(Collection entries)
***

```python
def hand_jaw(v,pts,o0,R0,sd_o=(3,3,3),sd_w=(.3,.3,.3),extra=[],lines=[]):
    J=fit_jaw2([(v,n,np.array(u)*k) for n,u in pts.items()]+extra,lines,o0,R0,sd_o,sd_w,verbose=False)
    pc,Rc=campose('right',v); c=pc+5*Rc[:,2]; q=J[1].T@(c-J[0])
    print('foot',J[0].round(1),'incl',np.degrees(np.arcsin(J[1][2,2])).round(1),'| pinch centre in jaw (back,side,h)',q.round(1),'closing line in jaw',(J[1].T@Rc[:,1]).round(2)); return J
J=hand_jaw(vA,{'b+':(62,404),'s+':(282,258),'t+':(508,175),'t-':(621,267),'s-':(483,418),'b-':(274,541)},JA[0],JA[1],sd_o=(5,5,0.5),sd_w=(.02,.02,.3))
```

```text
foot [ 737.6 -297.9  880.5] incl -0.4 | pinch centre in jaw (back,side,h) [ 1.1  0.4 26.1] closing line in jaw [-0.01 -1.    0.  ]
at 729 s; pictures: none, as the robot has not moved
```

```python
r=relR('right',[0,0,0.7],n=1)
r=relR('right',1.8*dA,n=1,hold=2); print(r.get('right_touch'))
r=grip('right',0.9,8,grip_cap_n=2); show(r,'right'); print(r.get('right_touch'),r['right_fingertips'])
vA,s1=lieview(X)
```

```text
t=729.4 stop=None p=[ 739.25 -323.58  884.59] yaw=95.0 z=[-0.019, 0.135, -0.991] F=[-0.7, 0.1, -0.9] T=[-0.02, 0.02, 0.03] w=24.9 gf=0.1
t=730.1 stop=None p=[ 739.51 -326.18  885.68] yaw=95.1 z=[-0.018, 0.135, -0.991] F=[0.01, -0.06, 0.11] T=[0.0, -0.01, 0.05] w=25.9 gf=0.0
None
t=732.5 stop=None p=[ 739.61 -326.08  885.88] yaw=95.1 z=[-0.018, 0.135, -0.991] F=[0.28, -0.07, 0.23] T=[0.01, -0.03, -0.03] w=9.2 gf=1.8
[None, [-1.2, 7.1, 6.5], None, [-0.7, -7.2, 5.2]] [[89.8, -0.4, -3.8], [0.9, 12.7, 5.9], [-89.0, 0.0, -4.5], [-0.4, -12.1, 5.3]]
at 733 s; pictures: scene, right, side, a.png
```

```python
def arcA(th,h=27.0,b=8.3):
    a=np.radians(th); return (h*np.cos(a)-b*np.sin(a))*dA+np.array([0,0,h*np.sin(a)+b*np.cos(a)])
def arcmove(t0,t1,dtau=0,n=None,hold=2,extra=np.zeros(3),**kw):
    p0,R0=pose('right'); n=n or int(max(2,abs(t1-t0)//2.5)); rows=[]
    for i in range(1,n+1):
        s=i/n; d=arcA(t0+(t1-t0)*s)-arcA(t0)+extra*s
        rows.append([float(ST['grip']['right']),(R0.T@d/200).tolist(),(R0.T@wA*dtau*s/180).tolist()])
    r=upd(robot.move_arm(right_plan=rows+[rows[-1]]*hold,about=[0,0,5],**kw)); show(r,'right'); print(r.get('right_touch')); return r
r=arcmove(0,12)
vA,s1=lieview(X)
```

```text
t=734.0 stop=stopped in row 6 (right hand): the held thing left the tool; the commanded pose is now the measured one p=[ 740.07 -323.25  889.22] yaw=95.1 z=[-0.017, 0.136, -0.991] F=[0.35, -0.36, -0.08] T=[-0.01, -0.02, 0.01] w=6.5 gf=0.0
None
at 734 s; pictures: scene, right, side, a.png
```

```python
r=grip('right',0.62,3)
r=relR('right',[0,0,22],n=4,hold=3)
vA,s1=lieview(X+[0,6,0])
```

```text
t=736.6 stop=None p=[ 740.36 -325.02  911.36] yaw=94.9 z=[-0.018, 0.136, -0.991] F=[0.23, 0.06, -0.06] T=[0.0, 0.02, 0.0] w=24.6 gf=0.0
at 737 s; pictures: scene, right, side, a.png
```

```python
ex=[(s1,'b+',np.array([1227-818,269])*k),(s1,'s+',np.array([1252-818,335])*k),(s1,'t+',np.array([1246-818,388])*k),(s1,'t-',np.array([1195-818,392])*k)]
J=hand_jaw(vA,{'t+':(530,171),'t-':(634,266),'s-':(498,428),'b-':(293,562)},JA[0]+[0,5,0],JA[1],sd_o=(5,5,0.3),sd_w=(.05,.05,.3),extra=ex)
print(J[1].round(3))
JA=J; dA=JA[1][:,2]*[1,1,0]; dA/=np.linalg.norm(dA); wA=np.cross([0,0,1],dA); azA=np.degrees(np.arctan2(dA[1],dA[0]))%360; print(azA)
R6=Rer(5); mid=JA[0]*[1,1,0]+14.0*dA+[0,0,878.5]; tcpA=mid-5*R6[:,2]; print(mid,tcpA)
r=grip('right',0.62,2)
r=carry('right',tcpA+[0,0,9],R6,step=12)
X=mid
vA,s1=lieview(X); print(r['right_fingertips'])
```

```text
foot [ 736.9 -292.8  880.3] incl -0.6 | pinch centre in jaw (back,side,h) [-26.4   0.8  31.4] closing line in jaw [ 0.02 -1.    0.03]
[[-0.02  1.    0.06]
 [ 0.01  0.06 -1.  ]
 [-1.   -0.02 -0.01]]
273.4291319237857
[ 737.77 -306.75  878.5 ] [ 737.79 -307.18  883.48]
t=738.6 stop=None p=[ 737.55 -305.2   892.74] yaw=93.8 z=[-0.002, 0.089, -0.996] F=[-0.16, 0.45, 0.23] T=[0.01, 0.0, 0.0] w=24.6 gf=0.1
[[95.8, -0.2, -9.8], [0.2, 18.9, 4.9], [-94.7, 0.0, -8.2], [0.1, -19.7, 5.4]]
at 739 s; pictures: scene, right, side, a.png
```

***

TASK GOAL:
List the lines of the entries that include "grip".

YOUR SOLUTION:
r=grip('right',0.9,8,grip_cap_n=2); show(r,'right'); print(r.get('right_touch'),r['right_fingertips'])
        rows.append([float(ST['grip']['right']),(R0.T@d/200).tolist(),(R0.T@wA*dtau*s/180).tolist()])
r=grip('right',0.62,3)
r=grip('right',0.62,2)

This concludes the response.